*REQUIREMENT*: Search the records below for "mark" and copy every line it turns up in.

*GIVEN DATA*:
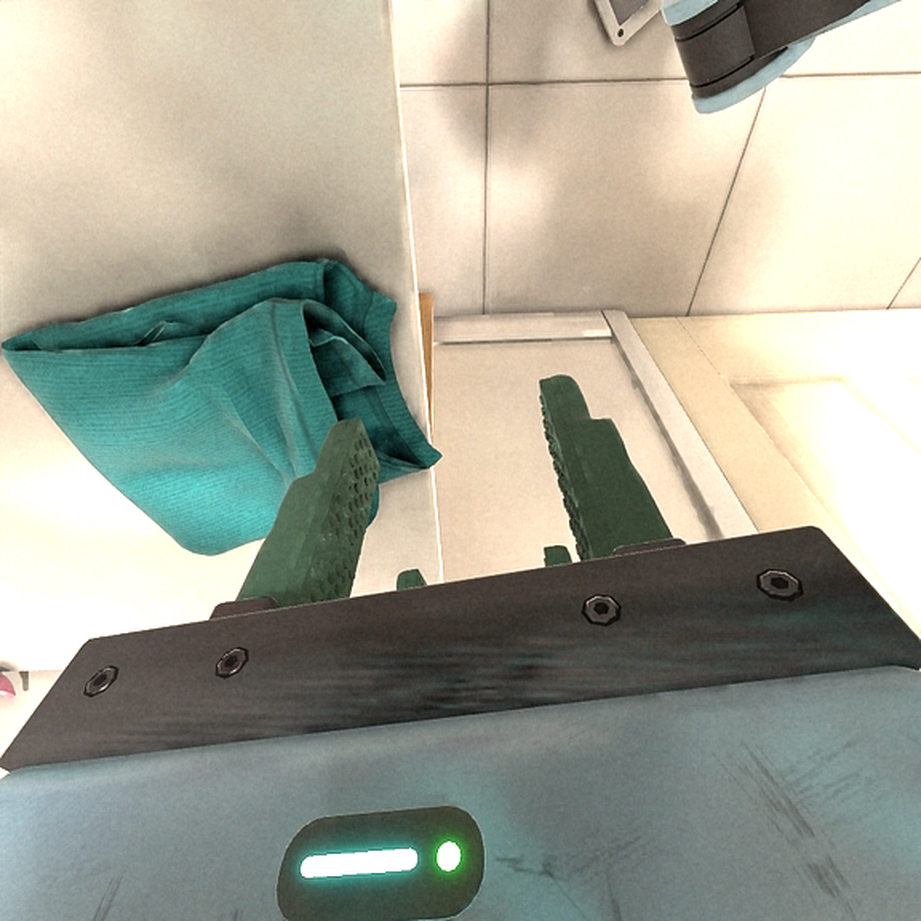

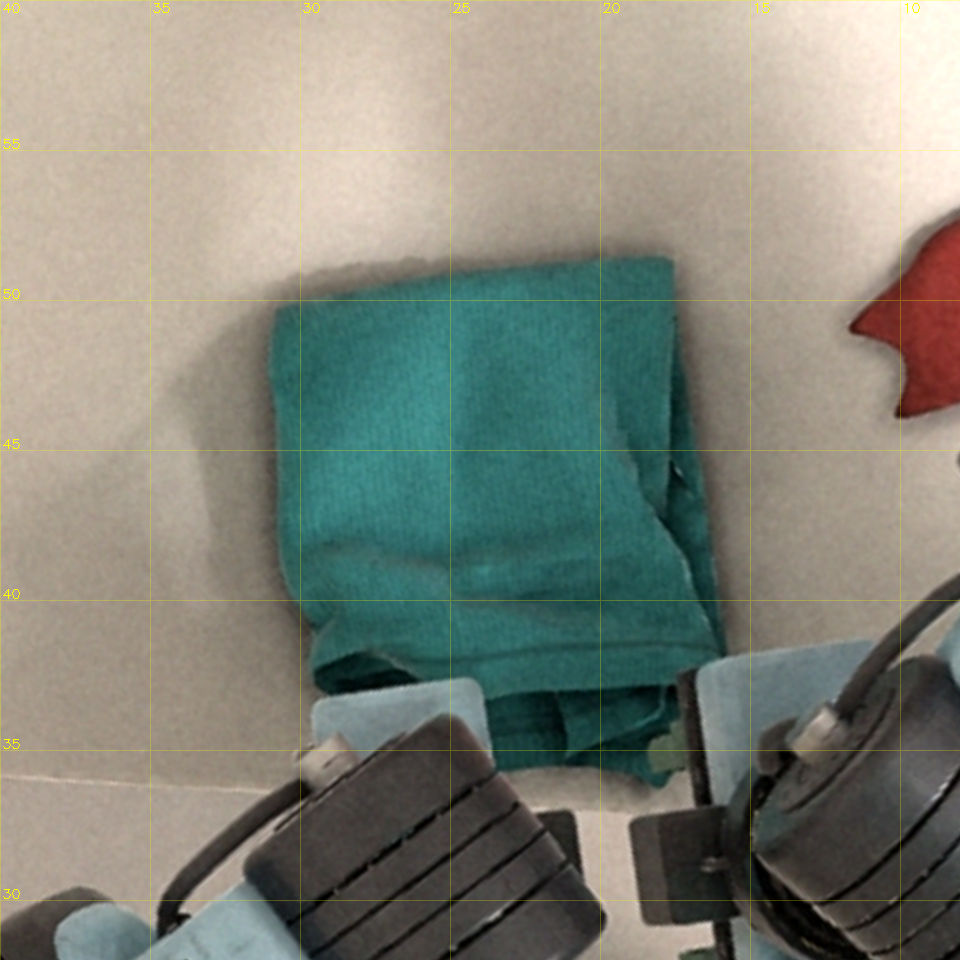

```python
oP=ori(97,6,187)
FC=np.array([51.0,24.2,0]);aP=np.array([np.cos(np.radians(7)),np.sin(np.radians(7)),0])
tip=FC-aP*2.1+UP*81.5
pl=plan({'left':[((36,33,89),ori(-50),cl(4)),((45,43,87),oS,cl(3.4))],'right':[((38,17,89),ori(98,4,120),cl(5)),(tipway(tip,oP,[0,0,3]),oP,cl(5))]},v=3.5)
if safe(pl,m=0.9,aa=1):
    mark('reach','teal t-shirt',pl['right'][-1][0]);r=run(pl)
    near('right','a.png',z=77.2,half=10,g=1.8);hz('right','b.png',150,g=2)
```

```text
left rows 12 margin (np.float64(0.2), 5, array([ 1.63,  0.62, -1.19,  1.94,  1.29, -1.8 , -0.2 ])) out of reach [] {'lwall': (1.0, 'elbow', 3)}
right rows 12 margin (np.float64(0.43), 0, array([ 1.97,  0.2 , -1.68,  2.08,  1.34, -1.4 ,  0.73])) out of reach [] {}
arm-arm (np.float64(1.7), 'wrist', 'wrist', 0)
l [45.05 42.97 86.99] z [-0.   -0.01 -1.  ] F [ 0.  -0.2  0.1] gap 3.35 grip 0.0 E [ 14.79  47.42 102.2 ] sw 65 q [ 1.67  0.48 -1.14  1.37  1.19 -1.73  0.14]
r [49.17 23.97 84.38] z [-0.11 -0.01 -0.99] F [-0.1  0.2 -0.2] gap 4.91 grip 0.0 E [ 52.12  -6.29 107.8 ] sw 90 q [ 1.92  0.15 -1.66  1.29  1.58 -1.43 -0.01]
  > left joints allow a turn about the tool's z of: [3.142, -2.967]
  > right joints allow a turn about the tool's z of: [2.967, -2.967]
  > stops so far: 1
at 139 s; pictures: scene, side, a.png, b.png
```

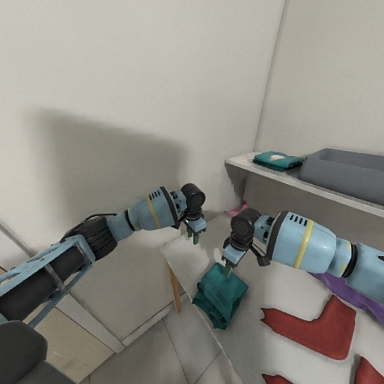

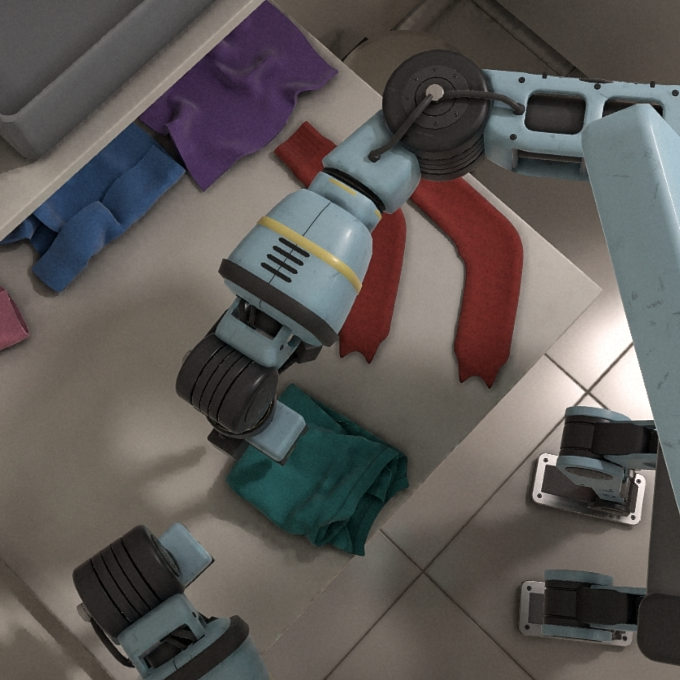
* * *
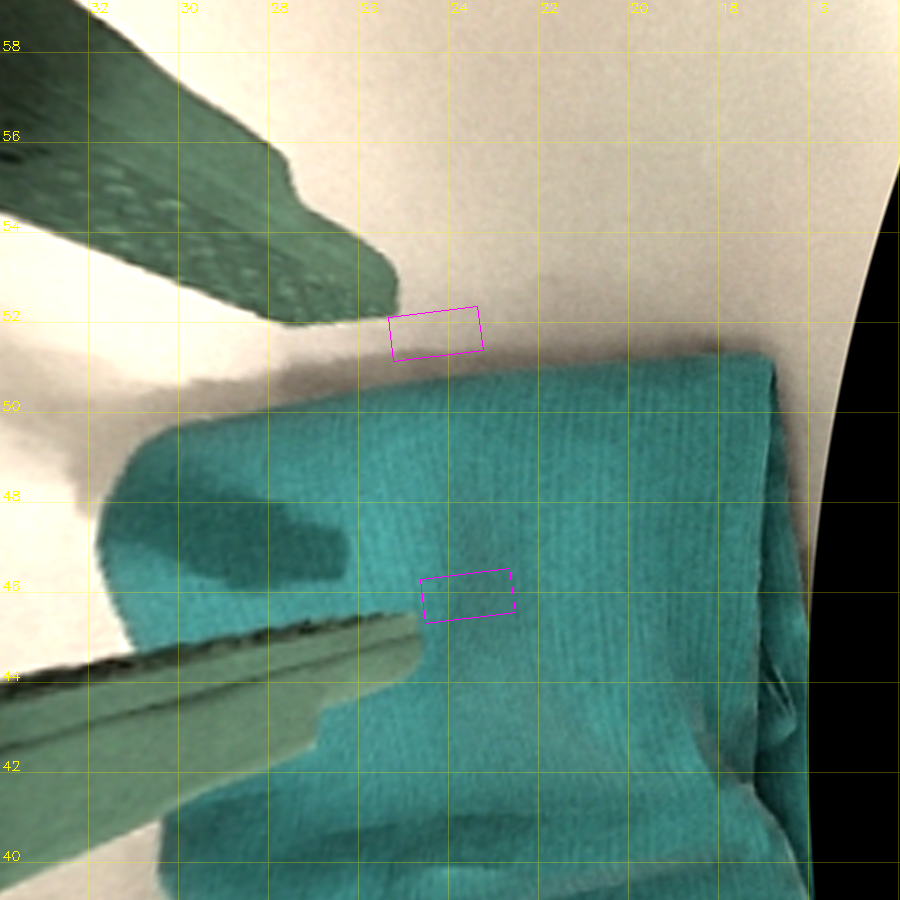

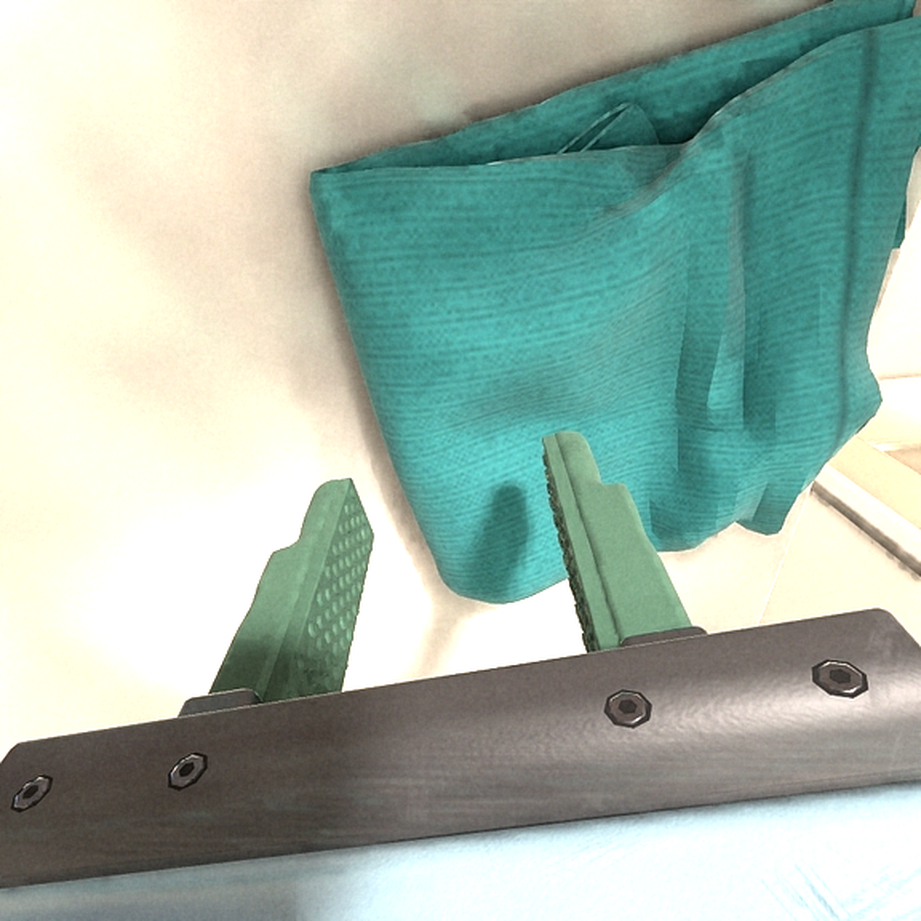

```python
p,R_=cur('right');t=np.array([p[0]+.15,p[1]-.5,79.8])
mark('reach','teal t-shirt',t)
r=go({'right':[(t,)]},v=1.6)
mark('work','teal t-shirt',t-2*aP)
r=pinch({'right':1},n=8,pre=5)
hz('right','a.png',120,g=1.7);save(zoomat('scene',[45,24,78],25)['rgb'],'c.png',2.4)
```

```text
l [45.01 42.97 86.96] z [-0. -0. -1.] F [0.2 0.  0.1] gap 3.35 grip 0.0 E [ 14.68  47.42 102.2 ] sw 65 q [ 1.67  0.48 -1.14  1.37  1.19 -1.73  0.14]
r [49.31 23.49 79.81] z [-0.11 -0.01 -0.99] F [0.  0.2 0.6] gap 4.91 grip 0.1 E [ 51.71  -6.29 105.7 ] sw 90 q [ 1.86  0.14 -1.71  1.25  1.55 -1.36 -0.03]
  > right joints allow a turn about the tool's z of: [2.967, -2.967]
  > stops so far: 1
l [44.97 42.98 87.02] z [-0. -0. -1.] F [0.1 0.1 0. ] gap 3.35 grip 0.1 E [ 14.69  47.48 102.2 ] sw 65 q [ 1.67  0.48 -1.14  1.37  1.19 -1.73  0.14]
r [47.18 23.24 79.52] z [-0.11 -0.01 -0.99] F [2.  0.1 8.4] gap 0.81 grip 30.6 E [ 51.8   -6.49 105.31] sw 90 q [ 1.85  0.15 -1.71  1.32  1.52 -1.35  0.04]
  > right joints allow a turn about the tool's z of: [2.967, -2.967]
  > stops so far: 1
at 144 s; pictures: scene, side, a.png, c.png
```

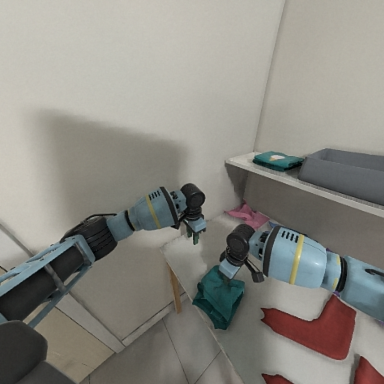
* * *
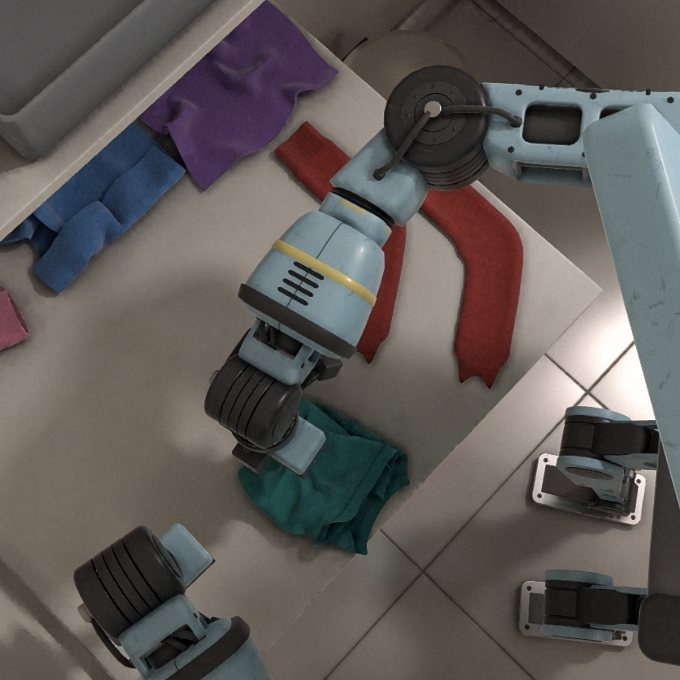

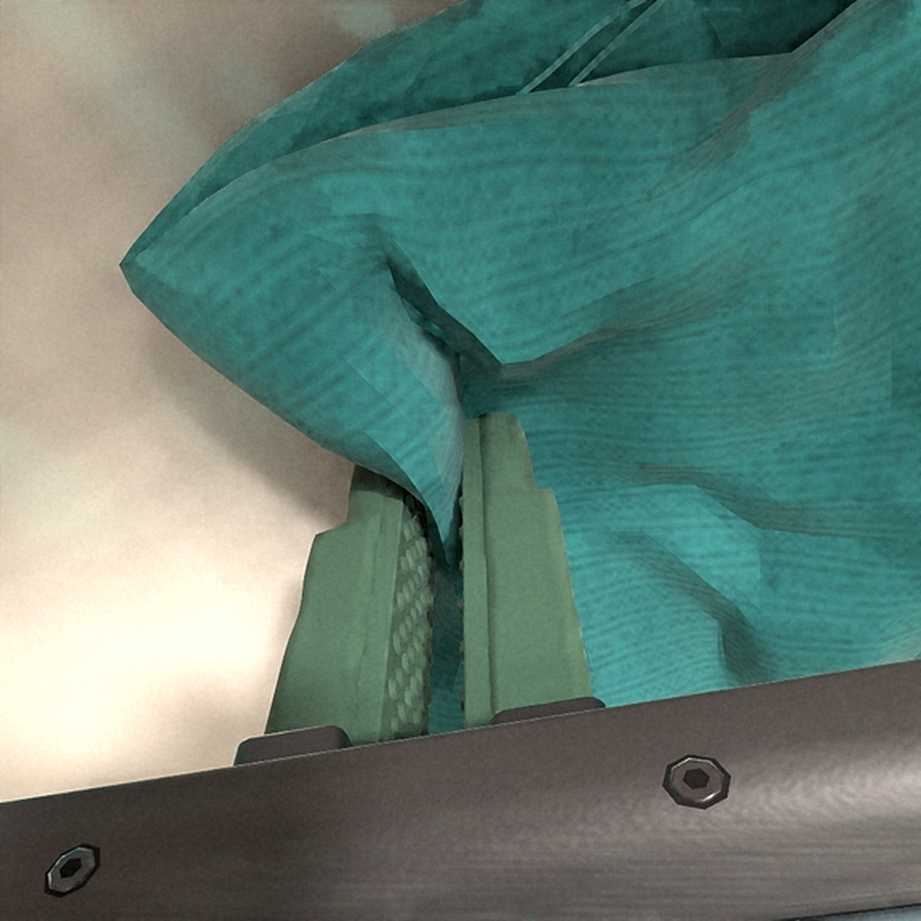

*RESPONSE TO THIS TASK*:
    mark('reach','teal t-shirt',pl['right'][-1][0]);r=run(pl)
mark('reach','teal t-shirt',t)
mark('work','teal t-shirt',t-2*aP)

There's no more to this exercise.